Below are key drivers of Union Pacific's value that present opportunities for upside or downside to the current Trefis price estimate:

  • Union Pacific's EBITDA margin: We currently forecast Union Pacific's EBITDA margin to increase slightly from 52% in 2020 to a little over 54% by the end of the Trefis forecast period, driven by the company's productivity improvement initiatives.
    There could be a downside of over 10% to the Trefis price estimate if the company is unable to expand margin, and it falls to 47% by the end of our forecast period, as opposed to rising to 54% in our base case forecast.

Industrial Freight

  • UNP's Industrial Carloads: We currently forecast UNP's Industrial carloads to rise from 2.0 million in 2020 to 2.6 million in 2027. However, a strong recovery post Covid-19 crisis could significantly boost the overall industrial output in the country. If UNP's Industrial carloads rise to over 3.5 million by the end of our forecast period, as opposed to 2.6 million in the base case, it would imply over 10% upside to our price estimate.

For additional details, select a driver above or select a division from the interactive Trefis split for Union Pacific at the top of the page.


Union Pacific Corporation is the leading railroad network in the United States, engaged primarily in freight transportation. Union Pacific Railroad (UPRR), the largest class-1 railroad in the United States, is the core subsidiary of Union Pacific Corporation. UPRR's route map covers most of the central and western United States, west of Chicago and New Orleans, covering nearly 23 states. Union Pacific competes with Burlington Northern Santa Fe Corporation (BNSF) which covers much of the same territory.

The company-owned tracks are a major strength of Union Pacific. The company operates on 32,340 miles of track out of which 26,094 is owned and the remainder is pursuant to trackage rights or leases. Union Pacific operates on key north/south corridors and is the only railroad to serve all six major gateways to Mexico. UP also interchanges traffic with the Canadian rail systems.

Union Pacific Railroad Company’s business mix includes Agricultural Products, Automotive, Chemicals, Energy, Industrial Products, and Intermodal. Although the company's primary role is transporting freight, it also runs a substantial commuter train operation in Chicago.

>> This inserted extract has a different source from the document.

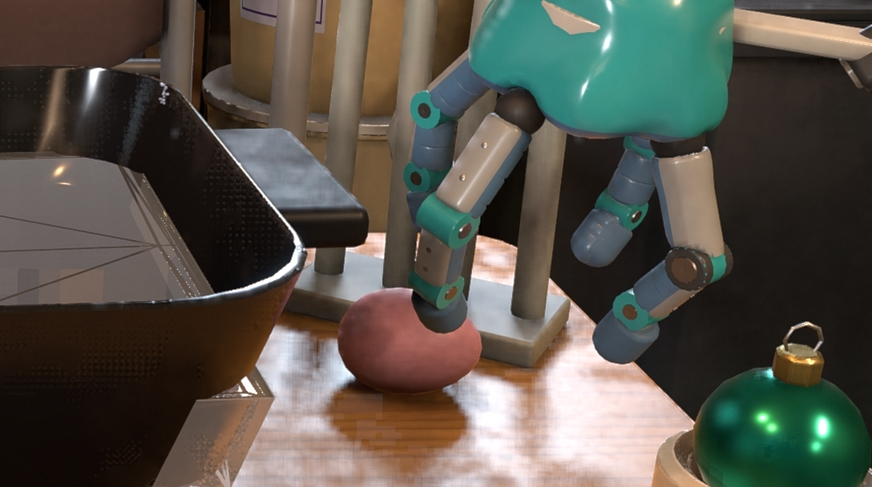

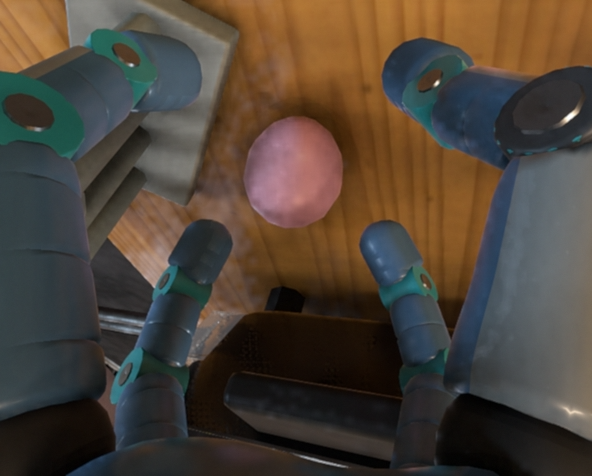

Union Pacific's earnings depend upon the volume of freight contracts it sells and the price of those contracts, while its expenses primarily consist of labor, fuel costs, utilities costs, and track maintenance. The largest of Union Pacific's customers include steamship lines, vehicle manufacturers, agricultural companies, utilities, intermodal companies, and chemical manufacturers.


Industrial Freight is the largest contributor to Union Pacific's value at around 35%.

Well connected to major industrial hubs

Union Pacific's rail network links the major U.S. industrial hubs in the Midwest and the Western U.S. to export terminals in the Pacific Northwest, the Gulf Coast and Mexico. In addition, the company also serves major domestic markets in the Midwest, West, South and Rocky Mountain states. The company is well placed to benefit from the U.S. industrial output and its competitiveness in international markets.


Rebound in coal shipments

An increase in natural gas prices in 2017 boosted the share of coal in U.S. electricity generation. Coal benefited from higher exports in 2018. However, coal shipments remained sluggish in 2019 and 2020. In the medium to long run, favorable policy support from the U.S. government could boost shipments from the recent lows. Furthermore, the recent surge in natural gas prices (2021) will result in an increased demand for coal.